Suara.com - Perusahaan konsultan manajemen global, Kearney, hari ini mengadakan forum diskusi “Transformasi Masa Depan Pekerjaan untuk Perempuan” dalam rangka memperingati Hari Perempuan Internasional yang jatuh pada 8 Maret. Diskusi ini bertujuan untuk berbagi wawasan dan memaparkan ide-ide inovatif, serta visi untuk masa depan tempat kerja yang lebih inklusif bagi perempuan, utamanya pemimpin perempuan.

Shirley Santoso, Partner and President Director, Kearney, mengatakan “Wanita terus menjadi pihak yang kurang terwakili di setiap tingkatan dalam perusahaan, terutama pada tingkatan manajerial dan peran kepemimpinan yang kritikal. Perusahaan perlu untuk menyadari bahwa tempat kerja yang beragam dan inklusif dengan pemimpin wanita dapat membawa keuntungan tersendiri bagi perusahaan. Pekerja wanita, khususnya, dapat turut memberikan pandangan yang berbeda dan menyelesaikan masalah melalui berbagai cara, sehingga dapat meningkatkan cara perusahaan-perusahaan menjalankan bisnis dan mendorong pertumbuhan.”

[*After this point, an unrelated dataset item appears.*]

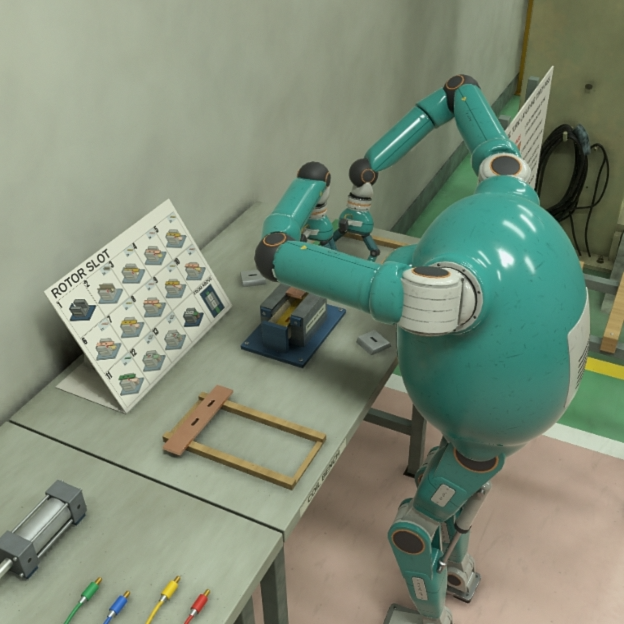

Henny Purnamawati, Senior Partner, Head of Financial Services Indonesia, Egon Zehnder, turut berkomentar mengenai masa depan tempat kerja bagi wanita. Ia mengatakan, “Sejak dahulu, wanita pada umumnya telah menghadapi banyak tantangan dalam menyeimbangkan tanggung jawab pekerjaan dan keluarga, namun pandemi Covid-19 telah menyoroti fokus pada beratnya beban tak wajar yang harus ditanggung oleh wanita. Situasi ini menjadi penyebab akan meningkatnya kelelahan yang berlebihan dan tingkat atrisi yang tinggi pada pekerja profesional wanita. Masa depan tempat kerja dapat lebih bersifat berkelanjutan dengan mengubah tempat kerja, dan melaksanakan cara-cara baru dalam membina, menarik, dan mempertahankan pekerja profesional wanita."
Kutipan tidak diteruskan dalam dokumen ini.